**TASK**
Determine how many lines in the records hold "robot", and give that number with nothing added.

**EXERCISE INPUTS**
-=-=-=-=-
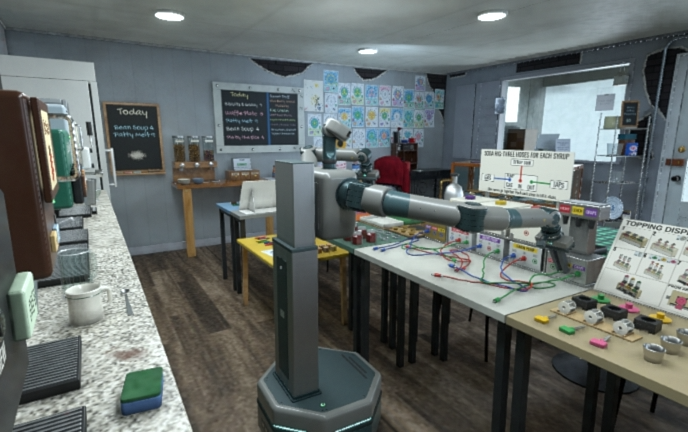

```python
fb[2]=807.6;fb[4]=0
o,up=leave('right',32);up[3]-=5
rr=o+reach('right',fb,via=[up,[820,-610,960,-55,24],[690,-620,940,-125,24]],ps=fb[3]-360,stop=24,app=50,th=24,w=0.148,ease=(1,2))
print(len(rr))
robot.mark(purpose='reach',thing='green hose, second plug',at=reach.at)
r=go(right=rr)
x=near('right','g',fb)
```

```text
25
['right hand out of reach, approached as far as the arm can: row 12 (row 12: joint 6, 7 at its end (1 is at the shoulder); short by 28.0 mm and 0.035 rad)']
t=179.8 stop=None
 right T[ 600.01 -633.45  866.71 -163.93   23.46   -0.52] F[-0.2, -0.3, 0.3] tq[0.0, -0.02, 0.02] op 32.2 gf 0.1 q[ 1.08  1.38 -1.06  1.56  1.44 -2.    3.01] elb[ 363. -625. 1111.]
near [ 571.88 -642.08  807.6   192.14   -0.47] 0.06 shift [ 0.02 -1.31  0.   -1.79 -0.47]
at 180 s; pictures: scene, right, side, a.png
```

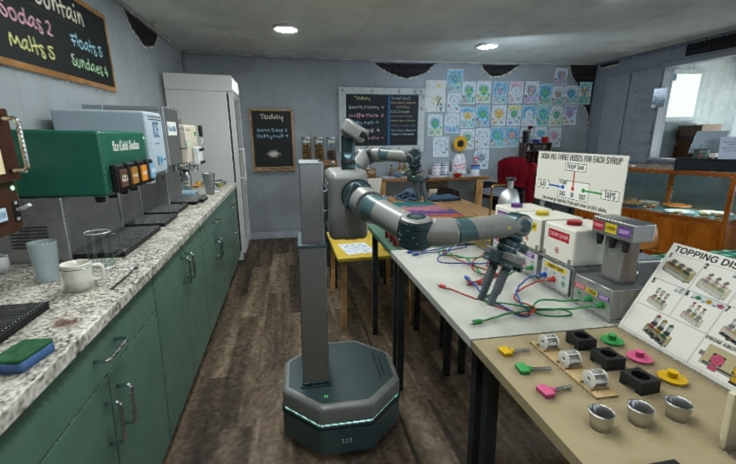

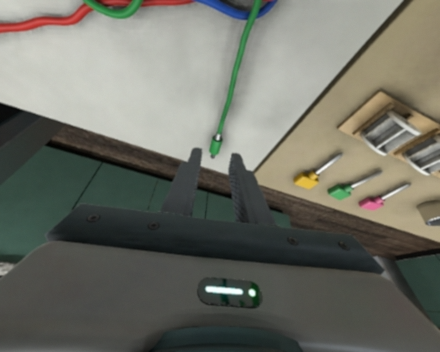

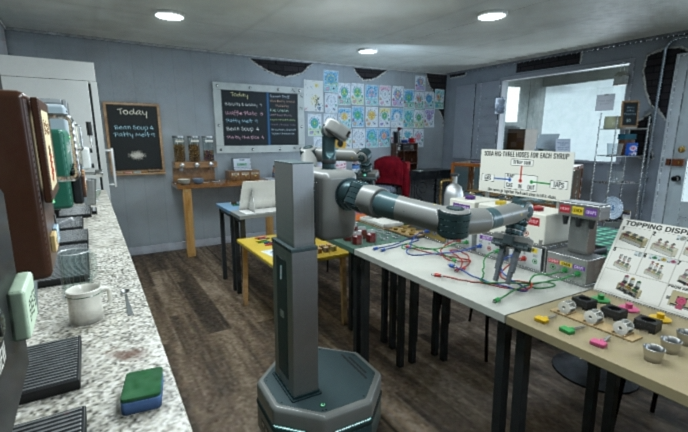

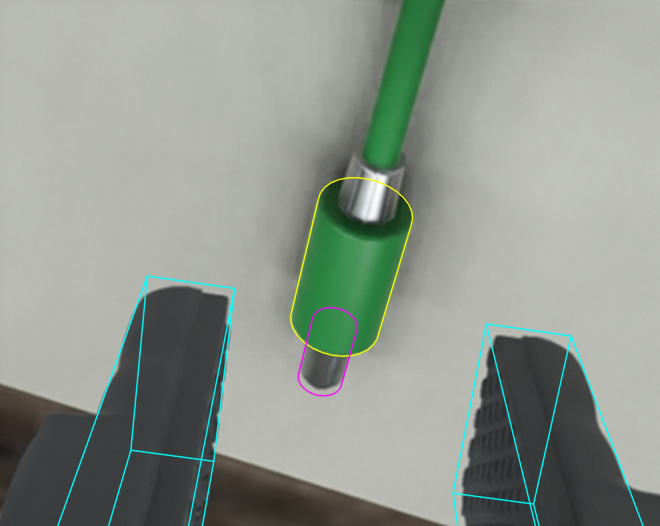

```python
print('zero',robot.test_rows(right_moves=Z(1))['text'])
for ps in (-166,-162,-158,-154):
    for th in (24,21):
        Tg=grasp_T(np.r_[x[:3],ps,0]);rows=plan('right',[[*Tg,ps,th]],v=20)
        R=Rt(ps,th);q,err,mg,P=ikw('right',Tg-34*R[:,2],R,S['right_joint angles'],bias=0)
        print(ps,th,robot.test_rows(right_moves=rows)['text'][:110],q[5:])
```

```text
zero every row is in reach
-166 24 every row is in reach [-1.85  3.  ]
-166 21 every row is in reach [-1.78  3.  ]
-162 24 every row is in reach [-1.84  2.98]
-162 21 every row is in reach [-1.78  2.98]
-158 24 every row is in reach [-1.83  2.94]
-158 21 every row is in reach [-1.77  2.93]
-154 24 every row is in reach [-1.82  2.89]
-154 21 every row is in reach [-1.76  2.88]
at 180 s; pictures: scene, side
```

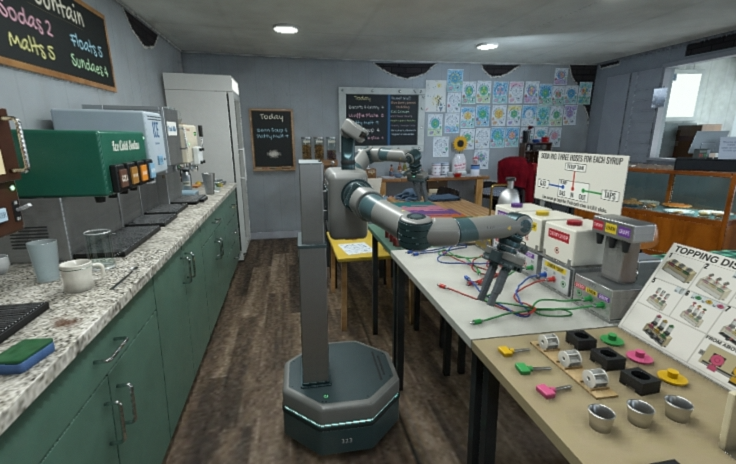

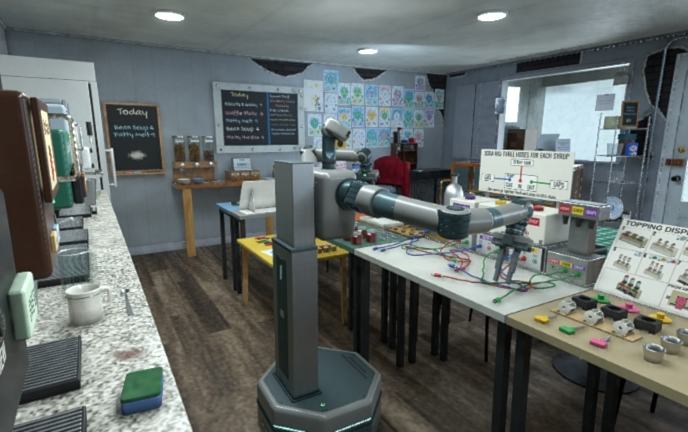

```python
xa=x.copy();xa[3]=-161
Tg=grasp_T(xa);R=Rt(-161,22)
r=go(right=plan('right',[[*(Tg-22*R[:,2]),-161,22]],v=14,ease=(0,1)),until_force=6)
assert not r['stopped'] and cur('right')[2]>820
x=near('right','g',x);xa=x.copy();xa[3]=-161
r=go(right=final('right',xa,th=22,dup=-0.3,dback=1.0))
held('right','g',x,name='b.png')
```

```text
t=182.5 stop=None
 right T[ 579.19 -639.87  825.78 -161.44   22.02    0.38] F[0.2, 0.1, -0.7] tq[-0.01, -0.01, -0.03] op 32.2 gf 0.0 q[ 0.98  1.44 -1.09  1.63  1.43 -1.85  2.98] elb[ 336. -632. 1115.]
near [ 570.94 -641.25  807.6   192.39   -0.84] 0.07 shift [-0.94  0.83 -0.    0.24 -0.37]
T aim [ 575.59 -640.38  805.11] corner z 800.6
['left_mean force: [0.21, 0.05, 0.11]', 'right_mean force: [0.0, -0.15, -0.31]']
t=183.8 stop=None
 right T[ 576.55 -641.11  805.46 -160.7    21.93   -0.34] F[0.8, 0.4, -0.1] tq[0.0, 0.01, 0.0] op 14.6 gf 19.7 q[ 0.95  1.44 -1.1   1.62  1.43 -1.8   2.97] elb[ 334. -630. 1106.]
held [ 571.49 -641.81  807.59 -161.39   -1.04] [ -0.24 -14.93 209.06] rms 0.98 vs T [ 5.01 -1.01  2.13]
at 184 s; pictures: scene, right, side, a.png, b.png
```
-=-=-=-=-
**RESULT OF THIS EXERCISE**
3